No. The document explicitly states: "Clinical testing was not considered necessary prior to release as this is not new technology." This device is an image-guided surgery system software, not an AI-assisted diagnostic tool that would typically undergo MRMC studies. The changes in this version (v1.3.0) are described as "minor changes to the software were made to address user preferences and to fix minor anomalies" and "Addition of an optional image display that allows the user to see through outer layers," suggesting incremental updates rather than a fundamentally new AI algorithm.

6. If a standalone (i.e., algorithm only without human-in-the-loop performance) was done

Yes, the performance testing was effectively "standalone" in the sense that the system's accuracy was measured against a known physical ground truth (phantoms) rather than evaluating human performance with the system. The reported accuracy metrics describe the device's inherent precision in tracking and navigation, independent of user interaction during the measurement process itself.

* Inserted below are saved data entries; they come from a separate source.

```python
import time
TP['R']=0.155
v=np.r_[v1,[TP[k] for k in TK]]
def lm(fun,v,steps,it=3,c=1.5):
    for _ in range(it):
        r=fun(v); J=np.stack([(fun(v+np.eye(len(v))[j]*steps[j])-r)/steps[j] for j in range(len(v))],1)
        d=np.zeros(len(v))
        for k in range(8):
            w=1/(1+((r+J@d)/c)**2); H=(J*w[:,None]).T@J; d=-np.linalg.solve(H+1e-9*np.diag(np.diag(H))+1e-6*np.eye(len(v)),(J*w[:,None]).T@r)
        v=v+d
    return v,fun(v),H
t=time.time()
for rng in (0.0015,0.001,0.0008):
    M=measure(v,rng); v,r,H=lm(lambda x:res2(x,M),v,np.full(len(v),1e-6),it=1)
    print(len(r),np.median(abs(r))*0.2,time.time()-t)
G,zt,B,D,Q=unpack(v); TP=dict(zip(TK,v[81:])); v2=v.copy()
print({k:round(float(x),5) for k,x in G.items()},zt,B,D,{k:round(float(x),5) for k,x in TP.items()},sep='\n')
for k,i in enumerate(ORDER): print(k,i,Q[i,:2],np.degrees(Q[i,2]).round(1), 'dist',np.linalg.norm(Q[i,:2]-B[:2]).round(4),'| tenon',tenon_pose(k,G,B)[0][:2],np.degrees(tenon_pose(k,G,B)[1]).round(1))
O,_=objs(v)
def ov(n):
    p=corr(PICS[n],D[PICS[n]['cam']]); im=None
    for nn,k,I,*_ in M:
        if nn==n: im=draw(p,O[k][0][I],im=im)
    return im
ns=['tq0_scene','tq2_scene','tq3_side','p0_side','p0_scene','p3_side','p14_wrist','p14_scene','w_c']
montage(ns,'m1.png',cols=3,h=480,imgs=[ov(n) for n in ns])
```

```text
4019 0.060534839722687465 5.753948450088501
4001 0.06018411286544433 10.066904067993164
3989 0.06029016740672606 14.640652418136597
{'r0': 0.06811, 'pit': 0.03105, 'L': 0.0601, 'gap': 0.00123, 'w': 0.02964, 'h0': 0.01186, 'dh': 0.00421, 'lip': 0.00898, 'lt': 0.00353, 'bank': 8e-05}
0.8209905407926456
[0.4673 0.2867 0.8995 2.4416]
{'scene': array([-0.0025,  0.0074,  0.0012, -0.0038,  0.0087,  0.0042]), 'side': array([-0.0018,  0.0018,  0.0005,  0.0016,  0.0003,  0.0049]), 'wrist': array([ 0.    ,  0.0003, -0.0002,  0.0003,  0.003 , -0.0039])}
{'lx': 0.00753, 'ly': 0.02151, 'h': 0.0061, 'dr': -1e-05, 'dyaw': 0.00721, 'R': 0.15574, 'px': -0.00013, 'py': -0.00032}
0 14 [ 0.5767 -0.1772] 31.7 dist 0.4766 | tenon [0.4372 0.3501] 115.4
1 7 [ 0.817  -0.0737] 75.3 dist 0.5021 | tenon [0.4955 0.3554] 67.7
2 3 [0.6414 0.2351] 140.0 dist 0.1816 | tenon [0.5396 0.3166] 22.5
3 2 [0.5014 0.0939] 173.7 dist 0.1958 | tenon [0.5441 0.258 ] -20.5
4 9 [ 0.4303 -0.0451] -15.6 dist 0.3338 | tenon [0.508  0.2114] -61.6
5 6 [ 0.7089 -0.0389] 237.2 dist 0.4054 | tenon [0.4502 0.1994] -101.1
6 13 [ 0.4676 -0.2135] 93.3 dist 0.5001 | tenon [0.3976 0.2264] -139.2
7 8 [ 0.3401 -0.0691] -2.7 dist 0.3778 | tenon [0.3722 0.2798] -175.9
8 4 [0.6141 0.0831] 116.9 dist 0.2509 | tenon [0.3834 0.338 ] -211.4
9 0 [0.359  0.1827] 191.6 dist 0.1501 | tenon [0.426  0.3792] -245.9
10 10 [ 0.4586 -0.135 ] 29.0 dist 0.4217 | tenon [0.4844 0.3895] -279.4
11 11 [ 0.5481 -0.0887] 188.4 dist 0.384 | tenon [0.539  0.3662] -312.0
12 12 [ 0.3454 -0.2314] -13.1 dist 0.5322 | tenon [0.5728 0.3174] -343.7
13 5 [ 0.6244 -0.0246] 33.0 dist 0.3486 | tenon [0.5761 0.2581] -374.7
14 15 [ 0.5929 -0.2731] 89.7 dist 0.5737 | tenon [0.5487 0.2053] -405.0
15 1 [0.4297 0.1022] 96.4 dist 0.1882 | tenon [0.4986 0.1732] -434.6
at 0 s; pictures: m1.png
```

7. The type of ground truth used (expert consensus, pathology, outcomes data, etc.)

The ground truth used was based on known physical properties of anatomically representative phantoms. This means that a physical phantom with precisely known dimensions and features was used, and the device's ability to accurately locate points and trajectories within that known physical structure was measured. This is a common and appropriate method for validating the accuracy of surgical navigation systems.

8. The sample size for the training set

Not applicable. This device, as described, is a software for image-guided surgery, not an AI/ML model that would typically have a "training set" in the context of deep learning. The changes are described as minor software updates and an optional display feature, not a new algorithm requiring a training phase from data.

9. How the ground truth for the training set was established

Not applicable, as there is no mention of a training set for an AI/ML model in this submission.